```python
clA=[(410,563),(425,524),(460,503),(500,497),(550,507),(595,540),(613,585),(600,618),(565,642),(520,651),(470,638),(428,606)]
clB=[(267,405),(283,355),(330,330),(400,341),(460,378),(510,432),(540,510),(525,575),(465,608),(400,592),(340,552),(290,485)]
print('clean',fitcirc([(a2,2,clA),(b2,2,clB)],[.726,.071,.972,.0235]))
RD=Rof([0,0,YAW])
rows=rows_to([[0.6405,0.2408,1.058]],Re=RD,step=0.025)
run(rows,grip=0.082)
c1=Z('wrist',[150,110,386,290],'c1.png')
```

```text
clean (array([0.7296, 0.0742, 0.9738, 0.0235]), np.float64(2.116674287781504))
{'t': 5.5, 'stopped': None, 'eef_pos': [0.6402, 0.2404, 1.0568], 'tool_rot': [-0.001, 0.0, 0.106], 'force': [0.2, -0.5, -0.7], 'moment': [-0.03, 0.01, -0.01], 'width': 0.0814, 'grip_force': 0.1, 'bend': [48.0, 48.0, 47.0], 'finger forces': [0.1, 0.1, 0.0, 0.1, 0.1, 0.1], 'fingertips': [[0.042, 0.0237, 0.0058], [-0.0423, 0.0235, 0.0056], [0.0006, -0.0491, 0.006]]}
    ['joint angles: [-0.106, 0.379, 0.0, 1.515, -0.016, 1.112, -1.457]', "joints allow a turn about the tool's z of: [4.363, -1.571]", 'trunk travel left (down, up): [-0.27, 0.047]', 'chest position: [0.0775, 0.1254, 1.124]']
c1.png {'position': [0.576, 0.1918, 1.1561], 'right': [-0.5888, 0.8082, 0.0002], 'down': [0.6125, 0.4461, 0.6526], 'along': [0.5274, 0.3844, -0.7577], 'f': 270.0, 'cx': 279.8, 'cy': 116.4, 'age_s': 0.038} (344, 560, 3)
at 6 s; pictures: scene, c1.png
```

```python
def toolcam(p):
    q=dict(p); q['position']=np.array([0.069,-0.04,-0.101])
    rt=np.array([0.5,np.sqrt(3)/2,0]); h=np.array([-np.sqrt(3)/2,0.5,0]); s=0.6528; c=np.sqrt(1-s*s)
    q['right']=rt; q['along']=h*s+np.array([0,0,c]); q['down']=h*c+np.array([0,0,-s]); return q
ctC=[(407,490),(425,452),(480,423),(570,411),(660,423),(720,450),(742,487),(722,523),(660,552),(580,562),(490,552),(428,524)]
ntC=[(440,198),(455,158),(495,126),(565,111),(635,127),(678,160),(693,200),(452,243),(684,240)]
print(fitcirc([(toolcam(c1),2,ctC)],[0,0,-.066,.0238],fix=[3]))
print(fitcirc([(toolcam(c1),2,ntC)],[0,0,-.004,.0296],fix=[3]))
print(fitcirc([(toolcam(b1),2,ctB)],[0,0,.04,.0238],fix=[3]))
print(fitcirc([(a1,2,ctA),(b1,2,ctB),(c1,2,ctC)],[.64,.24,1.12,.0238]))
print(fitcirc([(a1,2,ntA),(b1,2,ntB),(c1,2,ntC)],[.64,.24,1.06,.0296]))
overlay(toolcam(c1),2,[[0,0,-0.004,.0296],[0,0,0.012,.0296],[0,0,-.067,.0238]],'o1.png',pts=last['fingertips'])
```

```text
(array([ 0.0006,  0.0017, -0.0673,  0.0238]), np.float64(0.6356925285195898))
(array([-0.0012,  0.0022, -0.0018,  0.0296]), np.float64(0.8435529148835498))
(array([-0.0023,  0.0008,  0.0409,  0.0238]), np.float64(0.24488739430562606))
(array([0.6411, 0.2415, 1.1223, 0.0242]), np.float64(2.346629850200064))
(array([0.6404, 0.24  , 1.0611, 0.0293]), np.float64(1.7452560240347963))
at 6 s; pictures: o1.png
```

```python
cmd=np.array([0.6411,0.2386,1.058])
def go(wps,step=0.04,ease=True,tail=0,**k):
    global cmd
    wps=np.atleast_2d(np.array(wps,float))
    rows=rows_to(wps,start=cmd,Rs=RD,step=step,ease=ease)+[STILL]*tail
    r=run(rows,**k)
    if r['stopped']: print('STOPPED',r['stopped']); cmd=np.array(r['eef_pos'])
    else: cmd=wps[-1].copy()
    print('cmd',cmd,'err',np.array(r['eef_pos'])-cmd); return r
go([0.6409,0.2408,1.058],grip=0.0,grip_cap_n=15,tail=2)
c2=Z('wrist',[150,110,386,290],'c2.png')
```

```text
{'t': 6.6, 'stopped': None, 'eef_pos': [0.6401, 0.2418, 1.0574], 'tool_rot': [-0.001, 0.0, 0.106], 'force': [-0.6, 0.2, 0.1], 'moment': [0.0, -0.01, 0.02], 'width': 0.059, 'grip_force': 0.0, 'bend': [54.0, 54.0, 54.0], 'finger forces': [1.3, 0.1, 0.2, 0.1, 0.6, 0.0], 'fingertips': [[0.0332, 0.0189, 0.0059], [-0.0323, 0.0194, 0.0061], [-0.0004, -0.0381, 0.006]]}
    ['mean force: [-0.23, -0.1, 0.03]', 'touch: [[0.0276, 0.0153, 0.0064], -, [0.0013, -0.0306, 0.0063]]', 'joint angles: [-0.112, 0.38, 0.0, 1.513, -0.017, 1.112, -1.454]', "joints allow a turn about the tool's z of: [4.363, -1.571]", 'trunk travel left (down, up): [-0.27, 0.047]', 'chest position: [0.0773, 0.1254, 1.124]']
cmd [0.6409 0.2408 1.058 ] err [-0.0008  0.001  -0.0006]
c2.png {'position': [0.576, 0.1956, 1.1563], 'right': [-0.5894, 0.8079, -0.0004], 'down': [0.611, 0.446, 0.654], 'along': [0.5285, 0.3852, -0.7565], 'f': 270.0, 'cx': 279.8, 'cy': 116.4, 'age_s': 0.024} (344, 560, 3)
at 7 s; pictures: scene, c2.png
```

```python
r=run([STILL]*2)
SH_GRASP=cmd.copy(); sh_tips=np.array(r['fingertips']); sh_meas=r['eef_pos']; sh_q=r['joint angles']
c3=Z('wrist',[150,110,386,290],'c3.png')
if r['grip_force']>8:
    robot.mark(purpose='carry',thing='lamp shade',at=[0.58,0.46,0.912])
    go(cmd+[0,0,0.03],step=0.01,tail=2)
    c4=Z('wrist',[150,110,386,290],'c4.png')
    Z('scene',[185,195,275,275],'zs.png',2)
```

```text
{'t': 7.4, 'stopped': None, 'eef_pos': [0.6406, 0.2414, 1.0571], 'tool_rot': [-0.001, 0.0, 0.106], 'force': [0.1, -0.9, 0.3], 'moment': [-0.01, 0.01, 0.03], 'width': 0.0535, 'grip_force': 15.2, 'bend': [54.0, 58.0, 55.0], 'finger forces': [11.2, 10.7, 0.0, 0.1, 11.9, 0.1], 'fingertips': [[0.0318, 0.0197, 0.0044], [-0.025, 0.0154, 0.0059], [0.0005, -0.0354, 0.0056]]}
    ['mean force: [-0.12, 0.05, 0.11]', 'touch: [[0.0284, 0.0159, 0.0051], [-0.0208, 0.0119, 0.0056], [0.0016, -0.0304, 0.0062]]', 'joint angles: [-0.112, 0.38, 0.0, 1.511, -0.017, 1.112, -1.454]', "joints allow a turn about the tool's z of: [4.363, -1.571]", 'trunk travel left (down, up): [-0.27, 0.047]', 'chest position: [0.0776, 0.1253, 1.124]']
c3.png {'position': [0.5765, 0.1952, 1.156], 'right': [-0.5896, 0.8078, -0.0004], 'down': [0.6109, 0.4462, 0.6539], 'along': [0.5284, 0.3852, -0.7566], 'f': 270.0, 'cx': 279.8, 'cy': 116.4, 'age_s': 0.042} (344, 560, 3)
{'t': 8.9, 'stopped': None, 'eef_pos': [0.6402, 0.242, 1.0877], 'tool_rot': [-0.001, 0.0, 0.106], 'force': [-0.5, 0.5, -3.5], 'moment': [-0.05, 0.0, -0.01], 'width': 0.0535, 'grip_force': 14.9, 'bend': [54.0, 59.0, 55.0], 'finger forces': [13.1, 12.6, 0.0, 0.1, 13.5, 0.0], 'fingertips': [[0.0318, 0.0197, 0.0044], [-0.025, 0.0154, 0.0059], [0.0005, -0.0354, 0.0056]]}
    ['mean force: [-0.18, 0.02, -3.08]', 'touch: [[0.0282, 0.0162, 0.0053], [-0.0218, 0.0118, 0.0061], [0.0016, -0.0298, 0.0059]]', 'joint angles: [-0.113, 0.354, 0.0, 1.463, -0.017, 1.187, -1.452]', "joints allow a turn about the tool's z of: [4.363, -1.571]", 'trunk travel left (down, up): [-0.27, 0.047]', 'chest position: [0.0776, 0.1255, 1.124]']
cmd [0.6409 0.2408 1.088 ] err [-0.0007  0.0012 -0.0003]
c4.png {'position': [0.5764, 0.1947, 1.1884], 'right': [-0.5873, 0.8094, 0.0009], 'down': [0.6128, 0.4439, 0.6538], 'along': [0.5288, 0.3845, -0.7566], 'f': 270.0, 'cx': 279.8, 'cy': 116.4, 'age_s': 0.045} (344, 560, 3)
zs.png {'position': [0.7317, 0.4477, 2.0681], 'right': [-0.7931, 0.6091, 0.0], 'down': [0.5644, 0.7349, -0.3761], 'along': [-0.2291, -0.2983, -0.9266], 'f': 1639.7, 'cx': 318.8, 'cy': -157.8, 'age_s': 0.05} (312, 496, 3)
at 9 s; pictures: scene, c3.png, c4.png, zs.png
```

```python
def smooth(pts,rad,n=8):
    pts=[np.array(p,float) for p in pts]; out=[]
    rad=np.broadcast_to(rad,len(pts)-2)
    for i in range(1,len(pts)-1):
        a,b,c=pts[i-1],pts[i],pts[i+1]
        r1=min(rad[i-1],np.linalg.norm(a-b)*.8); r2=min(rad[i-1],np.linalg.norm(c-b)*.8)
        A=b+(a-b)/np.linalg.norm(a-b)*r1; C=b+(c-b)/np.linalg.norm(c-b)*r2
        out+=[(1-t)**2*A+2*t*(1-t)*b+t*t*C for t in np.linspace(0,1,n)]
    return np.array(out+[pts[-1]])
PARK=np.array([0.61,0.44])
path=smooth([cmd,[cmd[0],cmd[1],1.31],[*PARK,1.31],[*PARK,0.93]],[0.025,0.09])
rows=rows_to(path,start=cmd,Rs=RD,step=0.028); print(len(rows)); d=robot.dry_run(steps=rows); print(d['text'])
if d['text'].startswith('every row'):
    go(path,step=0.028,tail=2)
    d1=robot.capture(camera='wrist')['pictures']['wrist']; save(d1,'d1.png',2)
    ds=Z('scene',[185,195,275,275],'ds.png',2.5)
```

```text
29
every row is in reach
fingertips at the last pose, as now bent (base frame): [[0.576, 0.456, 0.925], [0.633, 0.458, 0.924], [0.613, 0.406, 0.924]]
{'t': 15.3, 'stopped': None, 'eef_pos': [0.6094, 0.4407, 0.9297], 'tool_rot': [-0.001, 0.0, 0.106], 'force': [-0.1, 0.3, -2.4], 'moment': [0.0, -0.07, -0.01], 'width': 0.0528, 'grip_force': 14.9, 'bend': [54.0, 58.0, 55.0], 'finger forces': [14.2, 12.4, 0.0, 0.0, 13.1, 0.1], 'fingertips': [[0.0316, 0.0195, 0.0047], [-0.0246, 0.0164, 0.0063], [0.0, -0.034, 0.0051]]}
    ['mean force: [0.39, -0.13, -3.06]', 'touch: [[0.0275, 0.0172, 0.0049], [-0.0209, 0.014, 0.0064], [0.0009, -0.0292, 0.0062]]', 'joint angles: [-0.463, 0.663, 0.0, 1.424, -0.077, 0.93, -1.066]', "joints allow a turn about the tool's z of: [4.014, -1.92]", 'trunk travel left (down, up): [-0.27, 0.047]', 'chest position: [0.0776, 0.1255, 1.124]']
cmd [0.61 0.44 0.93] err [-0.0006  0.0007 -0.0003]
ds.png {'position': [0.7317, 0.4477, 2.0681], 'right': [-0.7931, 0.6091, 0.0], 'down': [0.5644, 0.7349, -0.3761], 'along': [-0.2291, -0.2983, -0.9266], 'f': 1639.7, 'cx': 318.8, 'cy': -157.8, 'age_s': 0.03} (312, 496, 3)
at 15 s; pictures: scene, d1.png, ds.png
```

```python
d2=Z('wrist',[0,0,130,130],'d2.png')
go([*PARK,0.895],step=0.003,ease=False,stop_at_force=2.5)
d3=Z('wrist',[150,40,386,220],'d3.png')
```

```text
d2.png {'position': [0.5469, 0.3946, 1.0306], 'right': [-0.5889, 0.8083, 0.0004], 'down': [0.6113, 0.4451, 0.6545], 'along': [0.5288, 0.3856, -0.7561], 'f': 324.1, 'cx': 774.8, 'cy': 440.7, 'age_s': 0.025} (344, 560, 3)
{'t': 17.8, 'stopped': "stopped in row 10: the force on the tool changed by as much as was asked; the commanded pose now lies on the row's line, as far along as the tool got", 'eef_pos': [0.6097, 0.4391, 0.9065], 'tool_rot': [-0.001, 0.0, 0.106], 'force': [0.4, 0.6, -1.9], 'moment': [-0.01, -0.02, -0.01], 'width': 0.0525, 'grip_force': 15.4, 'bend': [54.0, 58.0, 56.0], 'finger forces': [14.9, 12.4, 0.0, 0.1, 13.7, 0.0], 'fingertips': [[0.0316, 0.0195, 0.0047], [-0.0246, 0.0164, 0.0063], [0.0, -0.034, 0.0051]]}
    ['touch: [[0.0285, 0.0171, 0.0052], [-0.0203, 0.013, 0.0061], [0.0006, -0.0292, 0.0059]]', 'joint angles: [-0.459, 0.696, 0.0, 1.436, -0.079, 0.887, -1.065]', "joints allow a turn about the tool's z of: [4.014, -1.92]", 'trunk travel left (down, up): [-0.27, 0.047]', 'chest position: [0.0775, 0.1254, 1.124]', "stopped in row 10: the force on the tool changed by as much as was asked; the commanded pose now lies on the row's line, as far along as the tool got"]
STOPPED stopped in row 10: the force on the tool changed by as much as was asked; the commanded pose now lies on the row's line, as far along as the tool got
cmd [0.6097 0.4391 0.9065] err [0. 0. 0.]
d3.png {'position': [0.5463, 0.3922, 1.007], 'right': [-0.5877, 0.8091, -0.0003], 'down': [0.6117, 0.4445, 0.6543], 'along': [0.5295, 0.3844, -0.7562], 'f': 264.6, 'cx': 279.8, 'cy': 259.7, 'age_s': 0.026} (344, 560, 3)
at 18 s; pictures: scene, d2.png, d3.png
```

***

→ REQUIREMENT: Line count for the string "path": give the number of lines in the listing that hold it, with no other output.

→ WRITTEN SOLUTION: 3